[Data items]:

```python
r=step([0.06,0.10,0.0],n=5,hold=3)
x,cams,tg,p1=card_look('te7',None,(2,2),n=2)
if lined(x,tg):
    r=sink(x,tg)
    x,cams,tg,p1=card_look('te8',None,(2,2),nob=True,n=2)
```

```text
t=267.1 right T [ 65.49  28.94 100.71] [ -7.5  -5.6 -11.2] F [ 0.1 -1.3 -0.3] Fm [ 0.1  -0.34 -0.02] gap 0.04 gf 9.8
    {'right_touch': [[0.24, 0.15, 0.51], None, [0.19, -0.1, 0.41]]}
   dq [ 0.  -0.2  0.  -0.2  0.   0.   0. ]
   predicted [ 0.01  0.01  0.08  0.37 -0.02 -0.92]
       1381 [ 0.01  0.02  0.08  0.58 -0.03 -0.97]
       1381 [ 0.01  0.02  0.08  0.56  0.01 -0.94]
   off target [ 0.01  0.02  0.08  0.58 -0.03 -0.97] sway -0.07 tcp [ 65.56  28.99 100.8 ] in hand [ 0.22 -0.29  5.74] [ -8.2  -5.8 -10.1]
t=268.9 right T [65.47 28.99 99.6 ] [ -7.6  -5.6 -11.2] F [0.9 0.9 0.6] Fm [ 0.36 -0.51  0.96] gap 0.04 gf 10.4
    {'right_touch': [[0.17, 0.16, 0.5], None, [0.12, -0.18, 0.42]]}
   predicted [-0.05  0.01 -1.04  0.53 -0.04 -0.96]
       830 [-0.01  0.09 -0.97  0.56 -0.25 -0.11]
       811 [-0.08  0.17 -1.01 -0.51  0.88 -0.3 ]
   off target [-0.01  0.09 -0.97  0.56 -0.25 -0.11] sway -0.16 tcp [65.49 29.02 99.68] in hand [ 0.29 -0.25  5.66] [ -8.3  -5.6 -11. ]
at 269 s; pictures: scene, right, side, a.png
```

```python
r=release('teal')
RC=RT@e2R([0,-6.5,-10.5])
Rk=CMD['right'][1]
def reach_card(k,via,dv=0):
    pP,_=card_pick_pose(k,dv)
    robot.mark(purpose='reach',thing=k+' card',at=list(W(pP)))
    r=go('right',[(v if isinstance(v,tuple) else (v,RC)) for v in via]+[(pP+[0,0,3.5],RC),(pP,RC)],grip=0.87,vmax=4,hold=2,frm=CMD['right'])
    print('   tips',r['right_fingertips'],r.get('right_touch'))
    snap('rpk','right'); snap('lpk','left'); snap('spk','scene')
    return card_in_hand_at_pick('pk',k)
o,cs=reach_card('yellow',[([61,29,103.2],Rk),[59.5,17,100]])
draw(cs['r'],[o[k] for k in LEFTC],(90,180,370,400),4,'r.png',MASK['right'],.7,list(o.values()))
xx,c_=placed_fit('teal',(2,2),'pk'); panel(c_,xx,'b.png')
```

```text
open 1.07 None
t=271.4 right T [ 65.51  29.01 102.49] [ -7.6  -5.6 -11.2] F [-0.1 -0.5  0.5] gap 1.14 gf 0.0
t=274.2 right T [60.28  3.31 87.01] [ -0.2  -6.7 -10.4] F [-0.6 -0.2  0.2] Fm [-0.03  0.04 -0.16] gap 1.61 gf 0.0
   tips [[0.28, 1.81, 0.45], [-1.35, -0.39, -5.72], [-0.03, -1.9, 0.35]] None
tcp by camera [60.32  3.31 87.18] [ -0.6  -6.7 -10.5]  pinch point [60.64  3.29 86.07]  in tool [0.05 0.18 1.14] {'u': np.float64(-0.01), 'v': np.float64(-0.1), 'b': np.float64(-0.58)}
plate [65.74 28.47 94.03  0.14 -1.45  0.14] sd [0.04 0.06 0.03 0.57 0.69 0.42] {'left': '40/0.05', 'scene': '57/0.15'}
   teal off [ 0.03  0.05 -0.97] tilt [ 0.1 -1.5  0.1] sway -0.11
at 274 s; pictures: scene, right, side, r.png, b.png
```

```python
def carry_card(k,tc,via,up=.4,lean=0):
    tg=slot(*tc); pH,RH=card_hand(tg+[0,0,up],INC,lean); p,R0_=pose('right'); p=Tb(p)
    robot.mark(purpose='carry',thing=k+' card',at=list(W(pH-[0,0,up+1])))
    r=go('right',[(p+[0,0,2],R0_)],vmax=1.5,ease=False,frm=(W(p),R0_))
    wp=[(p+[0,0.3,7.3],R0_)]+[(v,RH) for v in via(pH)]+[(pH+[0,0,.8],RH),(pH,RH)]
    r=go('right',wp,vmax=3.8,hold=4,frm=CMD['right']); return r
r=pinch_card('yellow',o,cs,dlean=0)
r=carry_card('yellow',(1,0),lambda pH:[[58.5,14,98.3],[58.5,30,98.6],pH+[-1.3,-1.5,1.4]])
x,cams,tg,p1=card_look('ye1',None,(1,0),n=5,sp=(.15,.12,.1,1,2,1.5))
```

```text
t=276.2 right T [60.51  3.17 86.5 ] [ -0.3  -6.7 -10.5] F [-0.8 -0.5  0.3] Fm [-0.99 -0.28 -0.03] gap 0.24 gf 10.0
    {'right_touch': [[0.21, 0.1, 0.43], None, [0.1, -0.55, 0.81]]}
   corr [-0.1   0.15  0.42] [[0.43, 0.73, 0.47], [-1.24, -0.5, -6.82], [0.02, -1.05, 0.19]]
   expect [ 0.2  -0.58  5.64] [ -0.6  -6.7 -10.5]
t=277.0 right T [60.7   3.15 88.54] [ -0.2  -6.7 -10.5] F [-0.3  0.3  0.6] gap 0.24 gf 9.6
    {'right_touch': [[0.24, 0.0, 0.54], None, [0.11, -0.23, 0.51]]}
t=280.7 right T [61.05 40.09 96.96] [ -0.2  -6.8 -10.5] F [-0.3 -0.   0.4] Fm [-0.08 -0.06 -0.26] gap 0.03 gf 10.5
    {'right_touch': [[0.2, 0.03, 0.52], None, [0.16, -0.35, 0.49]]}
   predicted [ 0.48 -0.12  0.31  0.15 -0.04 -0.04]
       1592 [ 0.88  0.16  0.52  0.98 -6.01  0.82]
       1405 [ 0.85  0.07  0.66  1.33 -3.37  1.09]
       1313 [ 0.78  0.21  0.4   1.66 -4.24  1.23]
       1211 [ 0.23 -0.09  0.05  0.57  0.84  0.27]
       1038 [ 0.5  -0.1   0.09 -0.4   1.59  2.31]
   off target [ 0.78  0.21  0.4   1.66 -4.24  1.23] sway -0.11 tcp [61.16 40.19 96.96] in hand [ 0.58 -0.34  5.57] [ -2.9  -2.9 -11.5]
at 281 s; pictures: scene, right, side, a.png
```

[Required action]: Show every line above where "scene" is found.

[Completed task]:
at 269 s; pictures: scene, right, side, a.png
    snap('rpk','right'); snap('lpk','left'); snap('spk','scene')
plate [65.74 28.47 94.03  0.14 -1.45  0.14] sd [0.04 0.06 0.03 0.57 0.69 0.42] {'left': '40/0.05', 'scene': '57/0.15'}
at 274 s; pictures: scene, right, side, r.png, b.png
at 281 s; pictures: scene, right, side, a.png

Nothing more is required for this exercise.